N-(4-methylbenzyl)pyrene-1-carboxamide (8a). White solid (311 mg, 89%). ¹H NMR (500 MHz, DMSO) δ 9.28 (d, J = 9.5 Hz, 1H), 8.42 (d, J = 8.0 Hz, 1H), 8.27 (m, 2H), 8.22 (d, J = 8.0 Hz, 1H), 8.16 (m, 3H), 8.06 (t, J = 7.5 Hz, 1H), 7.37 (d, J = 8.0 Hz, 2H), 7.18 (d, J = 7.5 Hz, 2H), 3.99 (s, 2H), 2.89 (s, 3H); ¹³C{¹H} NMR (125 MHz, DMSO) δ 171.6, 137.0, 134.8, 133.5, 130.9, 130.8, 130.2, 128.9, 128.5, 128.4, 127.4, 127.4, 127.3, 126.8, 126.7, 126.1, 125.1, 124.9, 124.2, 124.0, 123.9, 42.5, 20.7; Anal. Calcd. for C₂₅H₁₉NO: C, 85.93; H, 5.48; N, 4.01. Found: C, 85.99; H, 5.56; N, 3.95.

N-(4-methoxybenzyl)pyrene-1-carboxamide (8b). White solid (318 mg, 87%). ¹H NMR (500 MHz, DMSO) δ 9.32 (d, J = 9.5 Hz, 1H), 8,76 (s, 1H), 8.44 (d, J = 8.0 Hz, 1H), 8.25 (m, 3H), 8.15 (m, 2H), 8.16 (m, 3H), 8.05 (t, J = 8.0 Hz, 1H), 7.46 (d, J = 8,5 Hz, 2H), 6.91 (d, J = 8.5 Hz, 2H), 4.03 (s, 2H), 3.71 (s, 3H); ¹³C{¹H} NMR (125 MHz, DMSO) δ 172.8, 159.5, 136.2, 131.3, 131.2, 130.8, 130.7, 128.7, 128.2, 127.9, 127.8, 127.7, 127.4, 127.16, 126.5, 125.5, 125.3, 124.7, 124.6, 124.5, 114.3, 55.5, 42.4; Anal. Calcd. for C₂₅H₁₉NO₂: C, 82.17; H, 5.24; N, 3.83. Found: C, 82.26; H, 5.19; N, 3.75.

All spectra are given in the Supplementary Materials.

4.2. UV/Vis Measurements

The electronic absorption spectra were obtained using a PerkinElmer Lambda 45 UV/VIS spectrometer, and corrected emission spectra were obtained using a PerkinElmer LS-55 fluorescence spectrometer. The emission quantum yields were determined using a solution of quinine sulfate in 0.5 M sulfuric acid as a reference (ΦF = 0.546) [41].

4.3. X-ray Diffraction Measurement

Crystals of 6 suitable for the single-crystal X-ray diffraction study were grown from DCM/hexane. The X-ray intensity data were measured on an Agilent Supernova 4 circle diffractometer system equipped with a copper (CuKα) microsource and an Atlas CCD detector. The data were collected and integrated with CrysAlis171 software (version 1.171.38.43d). Data were corrected for absorption effects using the multi-scan method CrysAlis171 software (version 1.171.38.43d) Agilent Technologies, Oxfordshire, UK.
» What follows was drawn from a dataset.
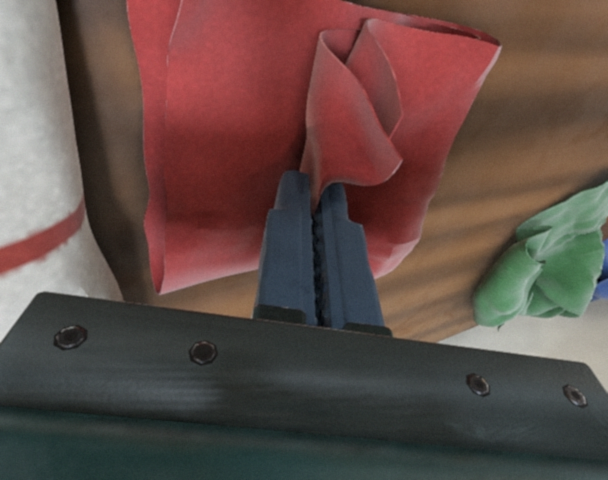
The sample’s low temperature was maintained by kee** it in the cold nitrogen stream, using Oxford Cryosystems cooling devices.

The structure was solved by direct methods using SXELXS [42] and refined by the full-matrix least squares procedure with SHELXL [40] within an OLEX2 [43] graphical interface. Figures were produced with Mercury_3.10 [44] software.

All H atoms were visible in the residual density map, but were added geometrically and refined mostly in riding approximation.

Detailed information about the data processing, structure solution, and refinement is presented in Table S1.